Massachusetts is trying to tackle the problem of hospital-acquired ('nosocomial') infections by adding $1 million dollars in funding to track and monitor hospital compliance with infection control measures. As I've discussed before, nosocomial infections are a huge problem, and may account for roughly a quarter of all hospital costs. From the Boston Globe:

State officials plan to increase scrutiny of hospital-acquired infections in Massachusetts as a way to significantly lower their frequency, and they hope to require all hospitals to report their infection rates to the state by next year.

A new health insurance law calls for mandatory education for healthcare workers and penalties for employees and facilities that don't comply with infection prevention measures, which health officials are developing....

Because hospitals are not required currently to report hospital-acquired infections to public health agencies, researchers don't know how often they occur. But patient safety and public health specialists estimate that nationally hundreds of thousands of hospital patients a year contract infections. Bacteria spread down tubes, also called central lines or catheters, placed in their veins to deliver medicine or in their lungs to help them breathe, and through incisions made during surgery.

The federal Centers for Disease Control and Prevention estimates that each year patients contract 250,000 infections from catheters alone, infections that kill between 12 percent and 25 percent of patients who get them and cost about $25,000 each to treat. A small Massachusetts study published in 2002 suggested that 13 percent of 1,953 cardiac bypass patients suffered infections at the site of their surgery, including ones detected after patients were discharged.
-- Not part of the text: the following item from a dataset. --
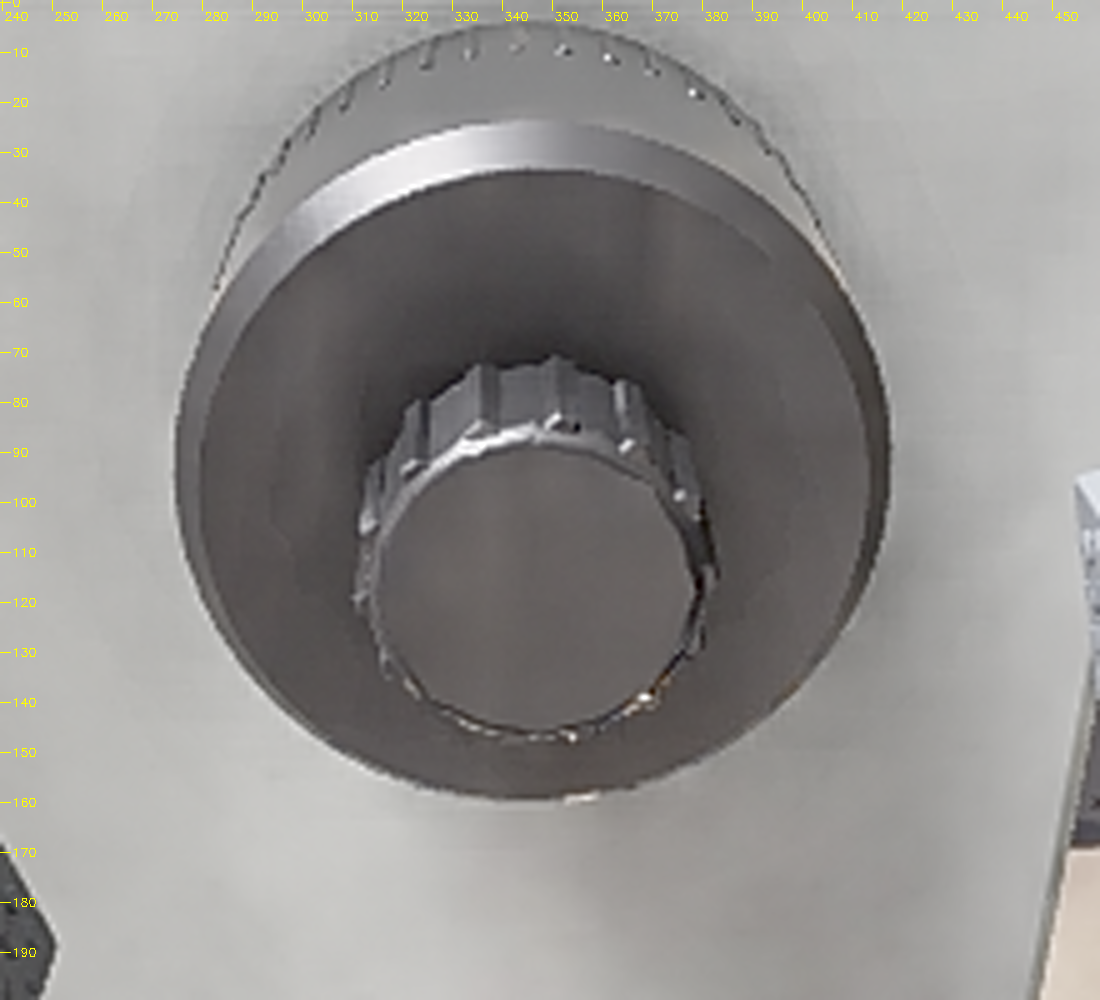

Aside from the risk to patients and the cost to the healthcare system, another reason for the industry's growing focus on the problem is the increasing proportion of hospital infections that are resistant to common antibiotics, which makes them more dangerous and difficult to treat. At the same time, specialists believe that many infections are preventable with proper sterilization techniques and timely administration of antibiotics and more judicious use of catheters and ventilators....

The department [of Public Health] has authority to discipline hospitals for poor infection-control practices, but health officials generally know about problems only if they get a complaint, which Dreyer said they rarely do.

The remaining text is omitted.